Sportgymnasium Dresden Eliteschule des Sports

Die Förderung der europaweiten Zusammenarbeit in allen Bildungsbereichen ist ein wichtiges Anliegen der Europäischen Union. Das erfolgreiche EU-Programm Erasmus+ für Bildung, Jugend und Sport wird deshalb fortgeführt. Auf dem Weg zu einem gemeinsamen Europäischen Bildungsraum kommt dem Programm eine Schlüsselrolle zu.

Mindfulness im schulischen Kontext – Erfahrungen aus einer Erasmus+ Fortbildung in Lissabon (August, 2026)

Im Rahmen einer Erasmus+ Fortbildung hatten wir die Möglichkeit, in Lissabon an einem englischsprachigen Kurs zum Thema „Mindfulness im schulischen Kontext“ teilzunehmen. Dabei ging es nicht nur darum, die theoretischen Grundlagen von Achtsamkeit kennenzulernen, sondern vor allem darum, praktische Methoden zu erproben, die sich im Schulalltag einsetzen lassen.

Was bedeutet Mindfulness?

Mindfulness – auf Deutsch Achtsamkeit – bezeichnet die bewusste Aufmerksamkeit für den gegenwärtigen Moment. Gedanken, Gefühle und körperliche Empfindungen werden wahrgenommen, ohne sie sofort zu bewerten. Gerade im schulischen Alltag kann diese Haltung dazu beitragen, Stress besser wahrzunehmen und mit herausfordernden Situationen bewusster umzugehen.

Während der Fortbildung lernten wir verschiedene Übungen kennen, die sich unkompliziert in den Unterricht oder in den Schulalltag integrieren lassen. Dazu gehörten beispielsweise kurze Atemübungen, bei denen die Aufmerksamkeit bewusst auf den eigenen Atem gelenkt wird, oder kleine Körperwahrnehmungsübungen, bei denen wir uns auf einzelne Körperbereiche konzentrierten. Auch Übungen zur bewussten Wahrnehmung unserer Umgebung und kurze Phasen der stillen Konzentration wurden ausprobiert.
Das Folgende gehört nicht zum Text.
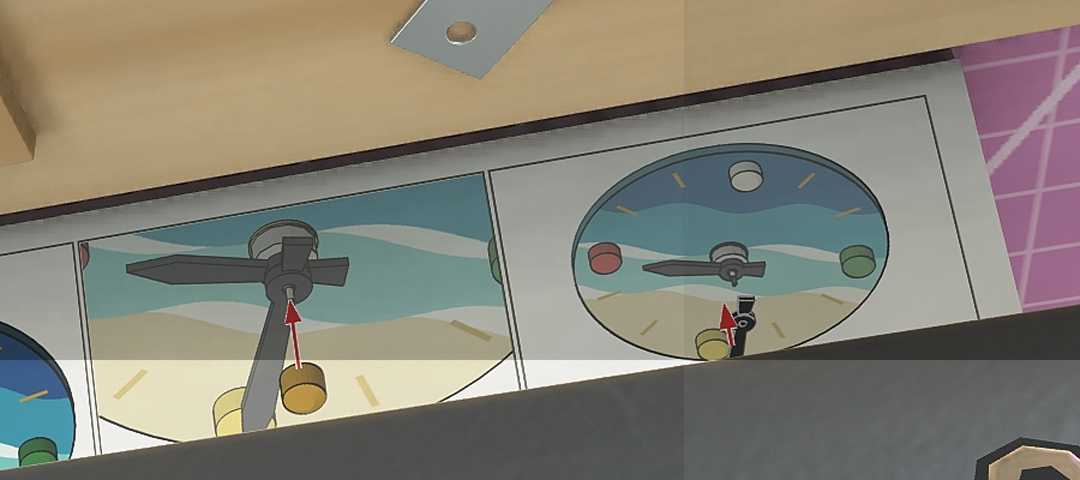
Viele dieser Übungen dauerten nur wenige Minuten und zeigten, dass Achtsamkeit keine aufwendige zusätzliche Unterrichtseinheit sein muss.

Ein besonderer Gewinn der Fortbildung war außerdem der internationale Austausch. Gemeinsam mit Teilnehmerinnen aus Italien und Kroatien konnten wir darüber sprechen, welchen Stellenwert Mindfulness an unseren jeweiligen Schulen hat und welche Erfahrungen bereits gesammelt wurden. Dabei wurden unterschiedliche Ansätze und Perspektiven sichtbar, gleichzeitig stellten wir fest, dass viele Herausforderungen im Schulalltag – insbesondere Stress, Leistungsdruck und die Notwendigkeit eines guten sozialen Miteinanders – in den verschiedenen Ländern ähnlich sind.
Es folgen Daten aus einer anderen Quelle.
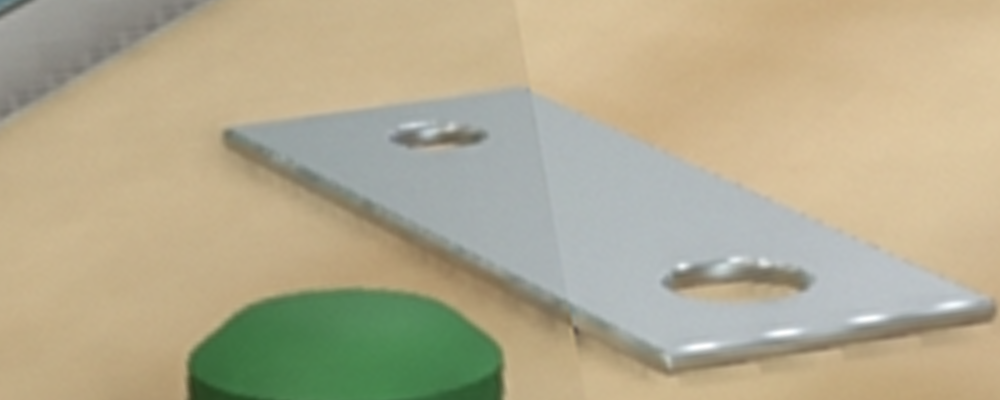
Unsere Kursleiterin verstand es sehr gut, die Inhalte abwechslungsreich und praxisnah zu vermitteln. Durch unterschiedliche Sequenzen, Partner- und Gruppenübungen sowie gemeinsame Reflexionsphasen blieb der Kurs für alle Teilnehmerinnen interessant und lebendig. Die englische Kurssprache stellte dabei keine Hürde dar, sondern war eine zusätzliche Möglichkeit, sich in einem internationalen Umfeld auszutauschen und neue Erfahrungen zu sammeln.
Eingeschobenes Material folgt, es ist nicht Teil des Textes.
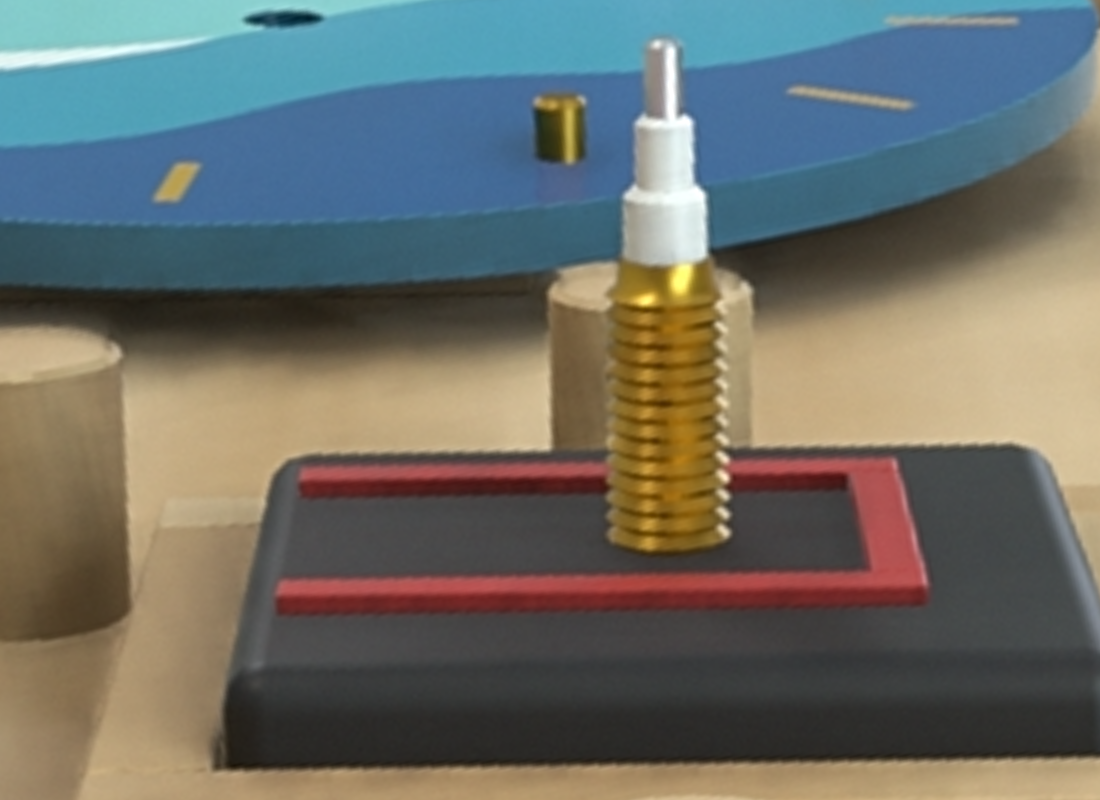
Neben den fachlichen Impulsen bleiben uns vor allem die inspirierenden Begegnungen, der internationale Austausch und die Erfahrung in Erinnerung, wie wohltuend bereits wenige bewusste Minuten im oft hektischen Schulalltag sein können.

Ute Rotter und Britt Göldner

Erfahrungsbericht AI-Tools for Language Teachers (13.07.-18.07.2026)

 

Split, Kroatien - Ein Bericht von Fr. Smetankina
Im Juli hatte ich die Gelegenheit, an der Erasmus+-Fortbildung „AI Tools for Language Teachers“ in Split, Kroatien, teilzunehmen. Eine Woche lang beschäftigten wir uns intensiv mit der Frage, wie Künstliche Intelligenz sinnvoll und kreativ im Fremdsprachenunterricht eingesetzt werden kann.

 

Zu Beginn erhielten wir einen Einblick in die Geschichte und Entwicklung der Künstlichen Intelligenz – von den ersten Ideen und Computersystemen bis hin zu modernen generativen KI-Anwendungen.
Zu den Kernthemen gehörten ChatGPT und andere KI-Tools, effektives Prompt Writing sowie die Erstellung und Differenzierung von Unterrichtsmaterialien. Besonders spannend waren die kreativen Möglichkeiten der KI: Wir lernten, wie man mit ihrer Hilfe Bilder in verschiedenen Stilen generieren kann. Diese Anwendungen bieten viele neue Ideen für einen abwechslungsreichen und kreativen Fremdsprachenunterricht.
Besonders bereichernd war außerdem der internationale Austausch mit Lehrkräften aus verschiedenen europäischen Ländern.

 


 

 

 

Erfahrungsbericht – Kurs „Refresher Course for English Teachers“
Teilnehmer: V. Smetankina
Zeitraum: 15.-21.07.2024

Ort: Dublin

 

Der „Refresher Course for English Teachers“ der Teacher Academy, der in Dublin, Irland, stattfand, bot mir eine hervorragende Gelegenheit, meine Lehrmethoden aufzufrischen und weiterzuentwickeln. Während des Kurses konnte ich moderne Lehrmethoden, die Integration digitaler Werkzeuge und interaktive Lernformate kennenlernen, um meinen Unterricht motivierender und relevanter zu gestalten.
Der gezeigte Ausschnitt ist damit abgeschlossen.